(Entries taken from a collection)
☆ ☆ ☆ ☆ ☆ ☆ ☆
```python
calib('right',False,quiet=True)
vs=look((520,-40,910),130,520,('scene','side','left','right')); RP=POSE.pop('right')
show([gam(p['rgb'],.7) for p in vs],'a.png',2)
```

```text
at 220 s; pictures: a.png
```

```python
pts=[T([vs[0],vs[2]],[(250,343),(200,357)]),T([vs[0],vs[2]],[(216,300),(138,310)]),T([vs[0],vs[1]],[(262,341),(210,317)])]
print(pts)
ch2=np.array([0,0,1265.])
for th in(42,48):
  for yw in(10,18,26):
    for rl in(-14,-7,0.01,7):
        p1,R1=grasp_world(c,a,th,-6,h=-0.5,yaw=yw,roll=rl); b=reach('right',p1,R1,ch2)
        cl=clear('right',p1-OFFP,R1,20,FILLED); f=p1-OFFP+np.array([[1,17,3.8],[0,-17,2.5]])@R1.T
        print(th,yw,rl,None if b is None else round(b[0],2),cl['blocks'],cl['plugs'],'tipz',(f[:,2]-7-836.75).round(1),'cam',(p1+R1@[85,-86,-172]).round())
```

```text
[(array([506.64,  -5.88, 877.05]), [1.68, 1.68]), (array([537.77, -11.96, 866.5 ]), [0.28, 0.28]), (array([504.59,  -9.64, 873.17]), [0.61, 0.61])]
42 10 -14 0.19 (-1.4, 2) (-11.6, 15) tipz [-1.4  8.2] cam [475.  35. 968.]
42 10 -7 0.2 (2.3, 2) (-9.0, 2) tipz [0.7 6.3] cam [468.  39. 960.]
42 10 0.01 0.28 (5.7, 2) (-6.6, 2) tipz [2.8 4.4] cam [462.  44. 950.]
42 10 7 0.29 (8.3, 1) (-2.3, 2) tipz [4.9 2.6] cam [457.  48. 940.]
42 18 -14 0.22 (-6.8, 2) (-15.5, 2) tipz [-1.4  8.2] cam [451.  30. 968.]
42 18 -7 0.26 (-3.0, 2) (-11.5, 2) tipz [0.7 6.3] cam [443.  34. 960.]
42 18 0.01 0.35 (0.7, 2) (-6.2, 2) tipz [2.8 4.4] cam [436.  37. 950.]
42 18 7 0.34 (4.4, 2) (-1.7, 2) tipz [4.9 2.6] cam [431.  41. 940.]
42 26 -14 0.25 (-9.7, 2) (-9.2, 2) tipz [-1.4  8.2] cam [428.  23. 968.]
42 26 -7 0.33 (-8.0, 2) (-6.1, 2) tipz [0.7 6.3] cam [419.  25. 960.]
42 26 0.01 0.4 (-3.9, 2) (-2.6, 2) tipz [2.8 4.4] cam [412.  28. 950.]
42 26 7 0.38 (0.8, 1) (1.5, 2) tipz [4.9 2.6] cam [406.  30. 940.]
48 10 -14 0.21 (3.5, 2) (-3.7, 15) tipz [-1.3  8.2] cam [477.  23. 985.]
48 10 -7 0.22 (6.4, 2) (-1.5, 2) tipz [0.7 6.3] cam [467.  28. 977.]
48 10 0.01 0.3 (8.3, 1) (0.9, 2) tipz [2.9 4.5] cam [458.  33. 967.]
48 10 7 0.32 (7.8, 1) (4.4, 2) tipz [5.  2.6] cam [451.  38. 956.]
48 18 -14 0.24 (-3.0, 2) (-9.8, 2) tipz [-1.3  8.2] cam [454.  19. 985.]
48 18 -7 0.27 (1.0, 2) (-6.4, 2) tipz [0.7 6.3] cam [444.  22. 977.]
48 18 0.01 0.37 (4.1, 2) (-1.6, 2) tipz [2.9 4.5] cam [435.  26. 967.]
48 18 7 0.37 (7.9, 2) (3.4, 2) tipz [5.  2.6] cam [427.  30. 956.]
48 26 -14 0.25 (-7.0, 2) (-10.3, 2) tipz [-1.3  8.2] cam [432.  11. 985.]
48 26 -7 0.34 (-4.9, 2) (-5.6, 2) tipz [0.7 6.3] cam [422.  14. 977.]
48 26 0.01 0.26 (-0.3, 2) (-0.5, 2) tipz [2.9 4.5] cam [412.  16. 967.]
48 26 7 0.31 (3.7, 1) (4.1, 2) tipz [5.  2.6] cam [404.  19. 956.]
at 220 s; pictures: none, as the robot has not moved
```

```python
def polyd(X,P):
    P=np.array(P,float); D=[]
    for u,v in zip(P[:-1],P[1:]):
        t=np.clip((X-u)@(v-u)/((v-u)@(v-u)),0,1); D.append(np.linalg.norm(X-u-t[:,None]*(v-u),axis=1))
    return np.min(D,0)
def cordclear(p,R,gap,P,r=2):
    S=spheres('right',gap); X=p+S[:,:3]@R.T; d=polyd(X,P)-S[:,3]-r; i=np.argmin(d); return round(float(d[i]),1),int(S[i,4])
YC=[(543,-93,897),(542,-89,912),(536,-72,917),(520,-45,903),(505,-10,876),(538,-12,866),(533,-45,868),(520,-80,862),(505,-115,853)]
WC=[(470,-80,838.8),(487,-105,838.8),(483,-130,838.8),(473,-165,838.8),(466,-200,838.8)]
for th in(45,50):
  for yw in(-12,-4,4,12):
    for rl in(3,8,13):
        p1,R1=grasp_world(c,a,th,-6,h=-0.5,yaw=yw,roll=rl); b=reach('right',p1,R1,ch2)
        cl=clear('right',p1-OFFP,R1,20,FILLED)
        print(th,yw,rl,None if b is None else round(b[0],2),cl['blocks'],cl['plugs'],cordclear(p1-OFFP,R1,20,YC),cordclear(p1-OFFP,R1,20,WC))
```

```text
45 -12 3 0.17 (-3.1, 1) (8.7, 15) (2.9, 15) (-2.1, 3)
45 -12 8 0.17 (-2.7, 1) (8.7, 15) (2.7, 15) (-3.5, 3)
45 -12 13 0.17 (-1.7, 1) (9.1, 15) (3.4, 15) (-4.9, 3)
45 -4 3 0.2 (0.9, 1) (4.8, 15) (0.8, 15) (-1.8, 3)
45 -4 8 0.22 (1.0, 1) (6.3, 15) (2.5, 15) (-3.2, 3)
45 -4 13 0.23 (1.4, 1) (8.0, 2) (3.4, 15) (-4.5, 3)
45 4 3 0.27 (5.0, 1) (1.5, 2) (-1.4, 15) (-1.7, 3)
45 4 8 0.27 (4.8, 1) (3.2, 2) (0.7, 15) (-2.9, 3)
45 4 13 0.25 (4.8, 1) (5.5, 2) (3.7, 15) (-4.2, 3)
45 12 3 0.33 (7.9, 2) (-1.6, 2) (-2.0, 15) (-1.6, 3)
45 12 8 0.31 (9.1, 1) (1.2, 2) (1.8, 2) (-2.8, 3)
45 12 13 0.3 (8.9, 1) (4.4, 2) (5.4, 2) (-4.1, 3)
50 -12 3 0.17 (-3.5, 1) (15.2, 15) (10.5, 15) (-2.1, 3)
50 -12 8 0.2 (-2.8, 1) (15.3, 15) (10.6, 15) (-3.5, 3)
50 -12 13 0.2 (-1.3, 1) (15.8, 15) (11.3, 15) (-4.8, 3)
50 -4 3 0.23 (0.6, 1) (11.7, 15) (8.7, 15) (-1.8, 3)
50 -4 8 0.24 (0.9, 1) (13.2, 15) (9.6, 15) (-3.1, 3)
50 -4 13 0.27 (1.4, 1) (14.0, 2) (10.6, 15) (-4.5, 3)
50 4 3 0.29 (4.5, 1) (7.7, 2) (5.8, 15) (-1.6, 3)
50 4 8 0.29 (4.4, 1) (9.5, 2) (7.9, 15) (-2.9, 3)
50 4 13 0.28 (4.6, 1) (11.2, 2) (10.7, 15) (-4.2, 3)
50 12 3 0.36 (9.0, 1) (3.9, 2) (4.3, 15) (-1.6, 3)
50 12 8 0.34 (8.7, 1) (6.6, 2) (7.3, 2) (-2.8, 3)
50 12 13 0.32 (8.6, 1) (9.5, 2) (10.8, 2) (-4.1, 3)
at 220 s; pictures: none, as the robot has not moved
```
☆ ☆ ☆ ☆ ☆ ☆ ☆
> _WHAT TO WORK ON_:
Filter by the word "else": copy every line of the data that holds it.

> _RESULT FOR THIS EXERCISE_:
        print(th,yw,rl,None if b is None else round(b[0],2),cl['blocks'],cl['plugs'],'tipz',(f[:,2]-7-836.75).round(1),'cam',(p1+R1@[85,-86,-172]).round())
        print(th,yw,rl,None if b is None else round(b[0],2),cl['blocks'],cl['plugs'],cordclear(p1-OFFP,R1,20,YC),cordclear(p1-OFFP,R1,20,WC))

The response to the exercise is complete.